Era novembro de 2014. Primeiro fim de semana. Plena campanha da Dilma. Fim de tarde na RPPN dele, a Linda Serra dos Topázios. Jaime e eu começamos a conversar sobre a falta que fazia termos acesso a um veículo independente e democrático de informação.

Resolvemos fundar o nosso. Um espaço não comercial, de resistência. Mais um trabalho de militância, voluntário, por suposto. Jaime propôs um jornal; eu, uma revista. O nome eu escolhi (ele queria Bacurau). Dividimos as tarefas. A capa ficou com ele, a linha editorial também.

Correr atrás da grana ficou por minha conta. A paleta de cores, depois de larga prosa, Jaime fechou questão – “nossas cores vão ser o vermelho e o amarelo, porque revista tem que ter cor de luta, cor vibrante” (eu queria verde-floresta). Na paz, acabei enfiando um branco.

Fizemos a primeira edição da Xapuri lá mesmo, na Reserva, em uma noite. Optamos por centrar na pauta socioambiental.
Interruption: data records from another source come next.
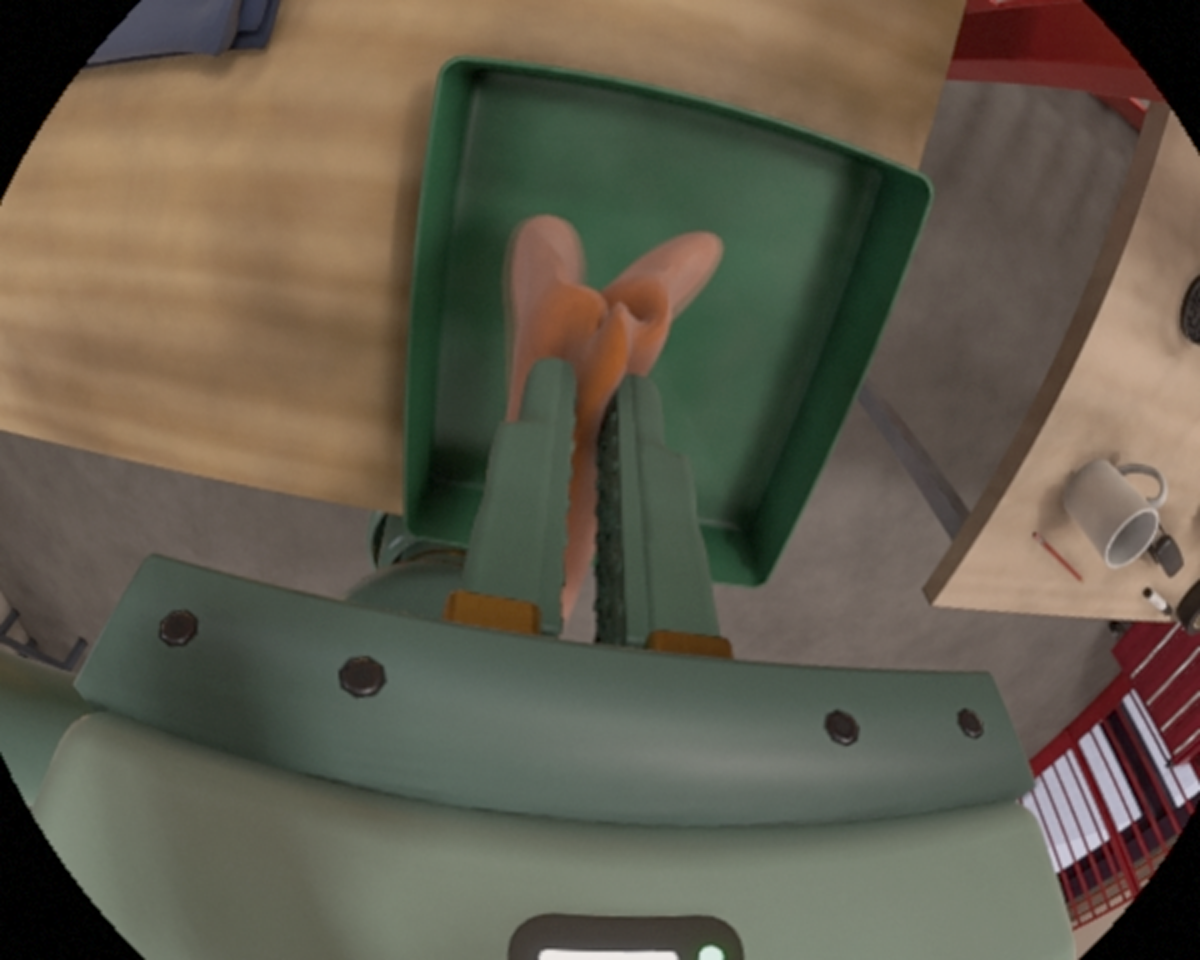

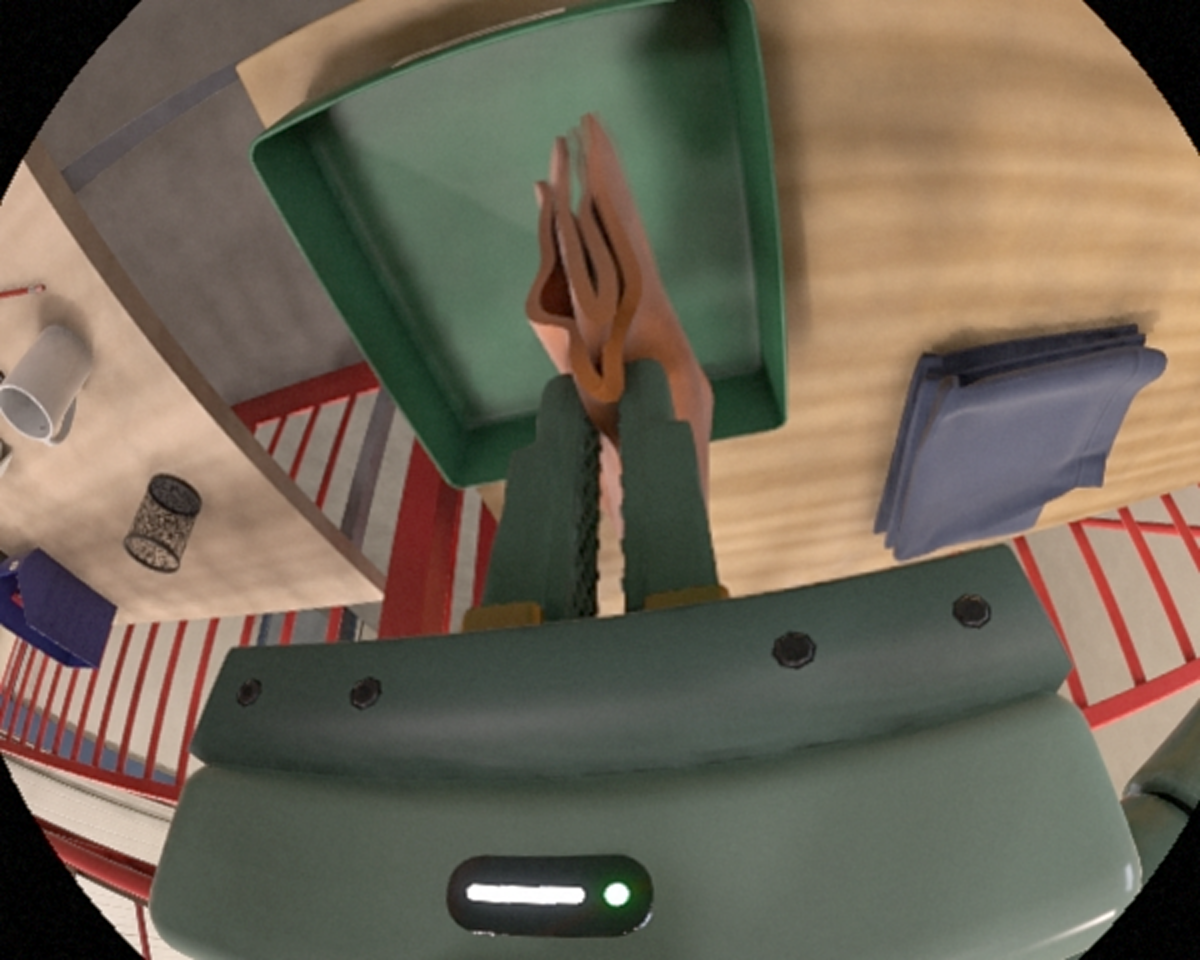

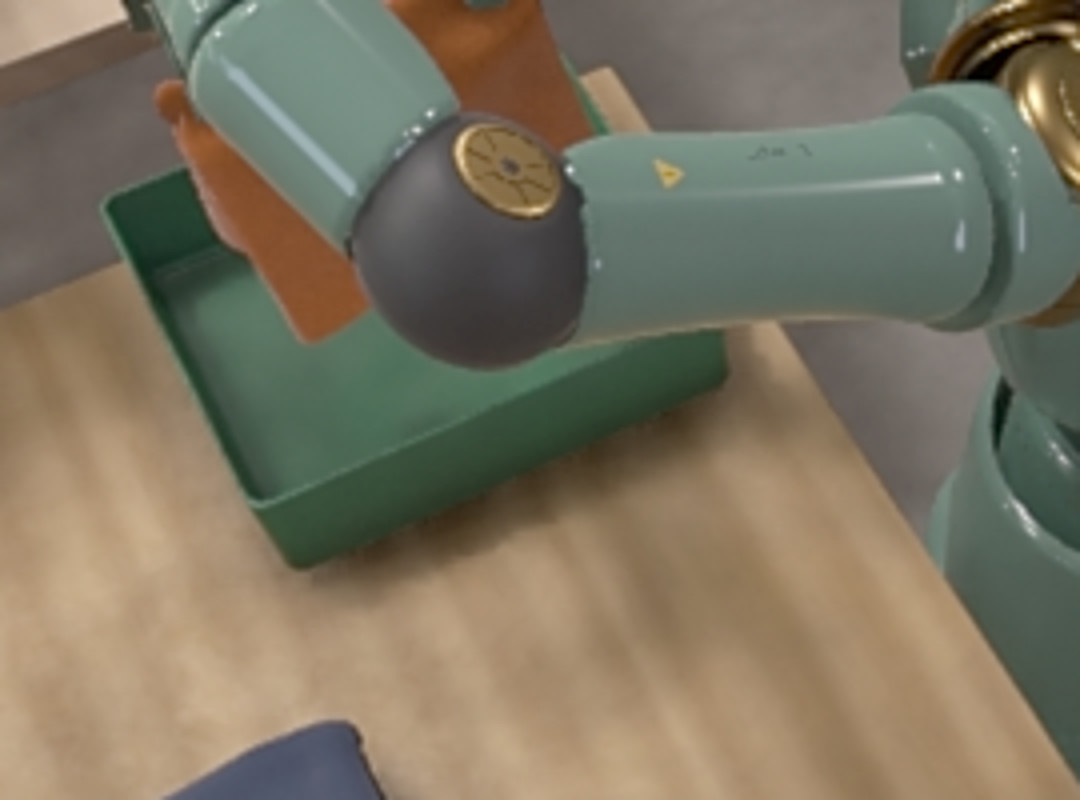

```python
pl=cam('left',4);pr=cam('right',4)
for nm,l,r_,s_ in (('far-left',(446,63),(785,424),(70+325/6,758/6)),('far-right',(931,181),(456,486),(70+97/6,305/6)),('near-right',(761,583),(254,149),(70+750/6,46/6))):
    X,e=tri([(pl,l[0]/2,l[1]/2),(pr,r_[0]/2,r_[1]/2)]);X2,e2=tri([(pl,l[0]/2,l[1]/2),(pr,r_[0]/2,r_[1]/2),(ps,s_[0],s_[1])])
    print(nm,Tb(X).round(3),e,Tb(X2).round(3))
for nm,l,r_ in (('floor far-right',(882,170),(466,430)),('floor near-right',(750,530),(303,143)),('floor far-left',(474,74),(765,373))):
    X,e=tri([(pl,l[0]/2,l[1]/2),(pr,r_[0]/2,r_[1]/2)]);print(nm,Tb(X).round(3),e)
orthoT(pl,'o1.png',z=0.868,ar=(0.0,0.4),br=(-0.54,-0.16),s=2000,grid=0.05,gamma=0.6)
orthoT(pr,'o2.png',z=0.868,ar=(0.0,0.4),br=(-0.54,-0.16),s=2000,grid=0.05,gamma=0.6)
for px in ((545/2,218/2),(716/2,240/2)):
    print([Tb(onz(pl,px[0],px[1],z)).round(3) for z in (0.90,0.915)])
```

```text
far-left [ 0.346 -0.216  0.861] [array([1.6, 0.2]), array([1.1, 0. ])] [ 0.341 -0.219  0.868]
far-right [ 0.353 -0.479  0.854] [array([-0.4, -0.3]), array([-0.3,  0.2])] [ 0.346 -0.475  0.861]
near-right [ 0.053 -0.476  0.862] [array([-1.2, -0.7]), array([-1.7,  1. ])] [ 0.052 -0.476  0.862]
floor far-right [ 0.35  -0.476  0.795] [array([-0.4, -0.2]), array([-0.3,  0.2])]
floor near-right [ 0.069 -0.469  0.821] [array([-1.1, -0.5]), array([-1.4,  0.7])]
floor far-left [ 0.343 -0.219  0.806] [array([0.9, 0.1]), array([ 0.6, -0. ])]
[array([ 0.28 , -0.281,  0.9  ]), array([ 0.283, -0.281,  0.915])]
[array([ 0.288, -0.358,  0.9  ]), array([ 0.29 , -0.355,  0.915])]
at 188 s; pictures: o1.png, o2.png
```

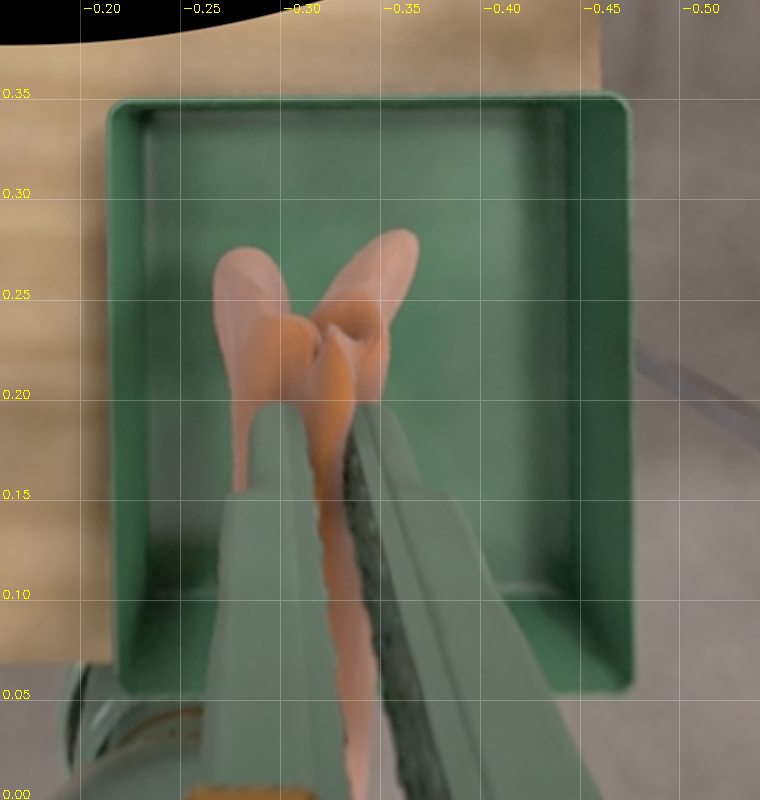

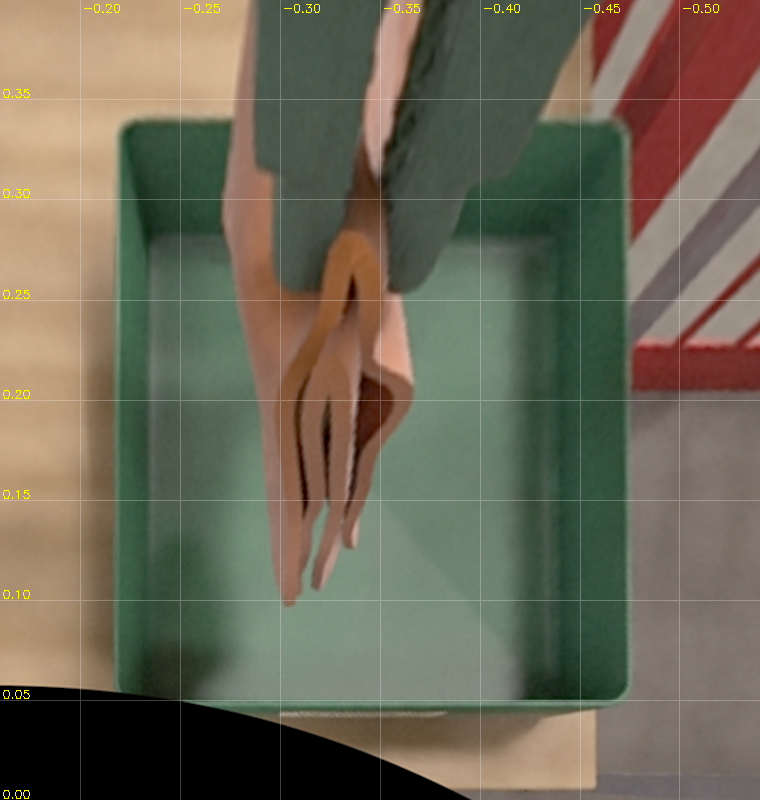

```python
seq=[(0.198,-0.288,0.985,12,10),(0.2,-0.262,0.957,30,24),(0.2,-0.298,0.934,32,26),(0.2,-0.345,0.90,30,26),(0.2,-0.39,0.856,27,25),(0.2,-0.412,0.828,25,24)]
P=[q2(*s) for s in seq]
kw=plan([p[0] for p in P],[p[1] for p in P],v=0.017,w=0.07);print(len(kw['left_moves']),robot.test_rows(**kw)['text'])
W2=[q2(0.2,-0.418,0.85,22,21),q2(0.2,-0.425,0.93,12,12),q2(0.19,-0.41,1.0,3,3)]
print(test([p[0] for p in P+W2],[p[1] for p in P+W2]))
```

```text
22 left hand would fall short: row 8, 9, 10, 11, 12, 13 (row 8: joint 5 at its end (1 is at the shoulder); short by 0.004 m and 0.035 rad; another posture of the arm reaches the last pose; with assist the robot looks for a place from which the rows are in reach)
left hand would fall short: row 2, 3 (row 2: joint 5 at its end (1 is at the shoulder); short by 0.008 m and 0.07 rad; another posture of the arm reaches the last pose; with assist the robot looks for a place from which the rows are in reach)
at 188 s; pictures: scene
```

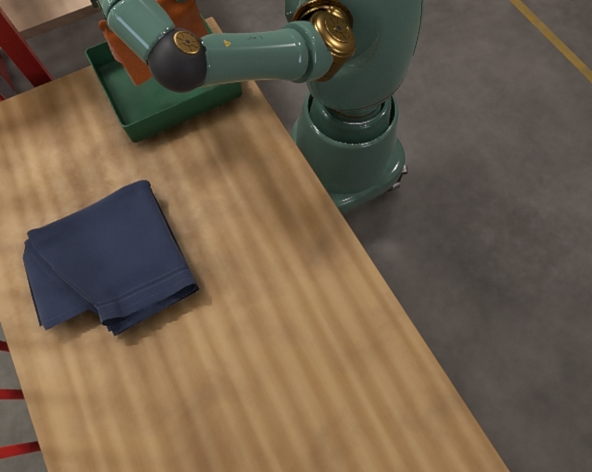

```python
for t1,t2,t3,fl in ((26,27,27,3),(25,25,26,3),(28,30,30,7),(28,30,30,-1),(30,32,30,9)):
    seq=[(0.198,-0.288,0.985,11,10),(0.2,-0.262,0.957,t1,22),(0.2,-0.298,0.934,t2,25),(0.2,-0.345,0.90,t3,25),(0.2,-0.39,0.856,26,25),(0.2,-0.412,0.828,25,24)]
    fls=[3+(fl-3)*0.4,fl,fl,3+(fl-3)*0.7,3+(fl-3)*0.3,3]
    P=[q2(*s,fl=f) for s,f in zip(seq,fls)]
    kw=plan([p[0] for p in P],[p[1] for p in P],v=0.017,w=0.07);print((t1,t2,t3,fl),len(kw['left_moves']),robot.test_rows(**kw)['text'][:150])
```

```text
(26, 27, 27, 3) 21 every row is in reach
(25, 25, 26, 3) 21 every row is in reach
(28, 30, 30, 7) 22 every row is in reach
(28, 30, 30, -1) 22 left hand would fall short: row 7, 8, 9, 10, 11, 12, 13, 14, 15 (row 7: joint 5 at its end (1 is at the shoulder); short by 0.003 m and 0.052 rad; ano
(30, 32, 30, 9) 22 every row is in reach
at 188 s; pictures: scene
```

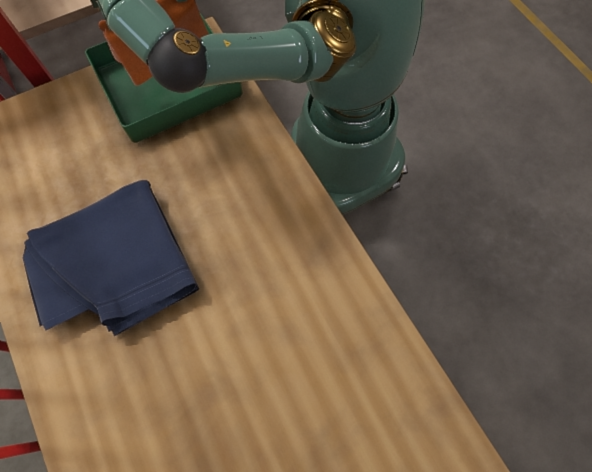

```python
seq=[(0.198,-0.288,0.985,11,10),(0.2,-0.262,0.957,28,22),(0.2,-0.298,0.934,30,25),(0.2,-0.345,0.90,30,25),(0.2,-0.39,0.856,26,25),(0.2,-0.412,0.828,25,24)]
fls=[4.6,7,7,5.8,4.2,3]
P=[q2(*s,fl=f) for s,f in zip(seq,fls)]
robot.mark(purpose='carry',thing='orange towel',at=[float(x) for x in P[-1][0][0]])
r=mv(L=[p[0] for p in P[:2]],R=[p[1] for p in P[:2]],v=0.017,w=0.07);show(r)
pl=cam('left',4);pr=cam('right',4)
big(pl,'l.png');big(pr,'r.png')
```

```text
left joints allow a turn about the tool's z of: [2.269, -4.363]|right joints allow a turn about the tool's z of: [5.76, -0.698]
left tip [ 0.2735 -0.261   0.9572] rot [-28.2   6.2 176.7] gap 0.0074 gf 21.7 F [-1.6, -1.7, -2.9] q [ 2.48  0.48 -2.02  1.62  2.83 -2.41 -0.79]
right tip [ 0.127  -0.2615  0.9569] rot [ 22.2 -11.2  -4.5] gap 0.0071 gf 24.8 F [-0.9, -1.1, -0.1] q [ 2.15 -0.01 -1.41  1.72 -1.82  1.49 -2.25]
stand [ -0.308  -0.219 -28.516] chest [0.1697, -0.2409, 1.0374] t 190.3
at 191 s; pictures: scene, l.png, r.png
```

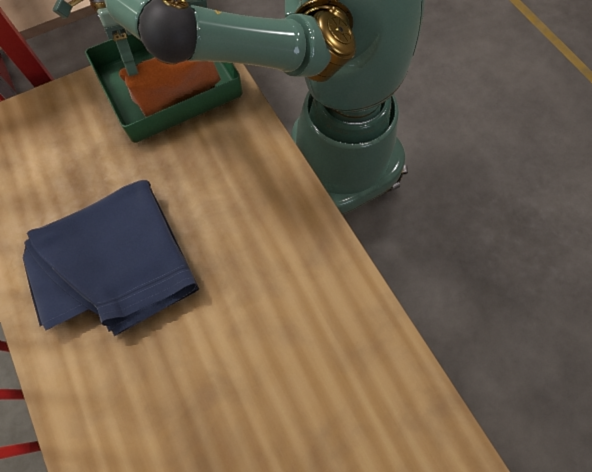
Nossa primeira capa foi sobre os povos indígenas isolados do Acre: ‘Isolados, Bravos, Livres: Um Brasil Indígena por Conhecer”. Depois de tudo pronto, Jaime inventou de fazer uma outra boneca, “porque toda revista tem que ter número zero”.

Dessa vez finquei pé, ficamos com a capa indígena. Voltei pra Brasília com a boneca praticamente pronta e com a missão de dar um jeito de imprimir. Nos dias seguintes, o Jaime veio pra Formosa, pra convencer minha irmã Lúcia a revisar a revista, “de grátis”. Com a primeira revista impressa, a próxima tarefa foi montar o Conselho Editorial.

Jaime fez questão de visitar, explicar o projeto e convidar pessoalmente cada conselheiro e cada conselheira (até a doença agravar, nos seus últimos meses de vida, nunca abriu mão dessa tarefa). Daqui rumamos pra Goiânia, para convidar o arqueólogo Altair Sales Barbosa, nosso primeiro conselheiro. “O mais sabido de nóis,” segundo o Jaime.

Trilhamos uma linda jornada. Em 80 meses, Jaime fez questão de decidir, mensalmente, o tema da capa e, quase sempre, escrever ele mesmo. Às vezes, ligava pra falar da ótima ideia que teve, às vezes sumia e, no dia certo, lá vinha o texto pronto, impecável.

Na sexta-feira, 9 de julho, quando preparávamos a Xapuri 81, pela primeira vez em sete anos, ele me pediu para cuidar de tudo. Foi uma conversa triste, ele estava agoniado com os rumos da doença e com a tragédia que o Brasil enfrentava. Não falamos em morte, mas eu sabia que era o fim.

Hoje, cá estamos nós, sem as capas do Jaime, sem as pautas do Jaime, sem o linguajar do Jaime, sem o jaimês da Xapuri, mas na labuta, firmes na resistência. Mês sim, mês sim de novo, como você sonhava, Jaiminho, carcamos porva e, enfim, chegamos à nossa edição número 100. E, depois da Xapuri 100, como era desejo seu, a gente segue esperneando.

Fica tranquilo, camarada, que por aqui tá tudo direitim.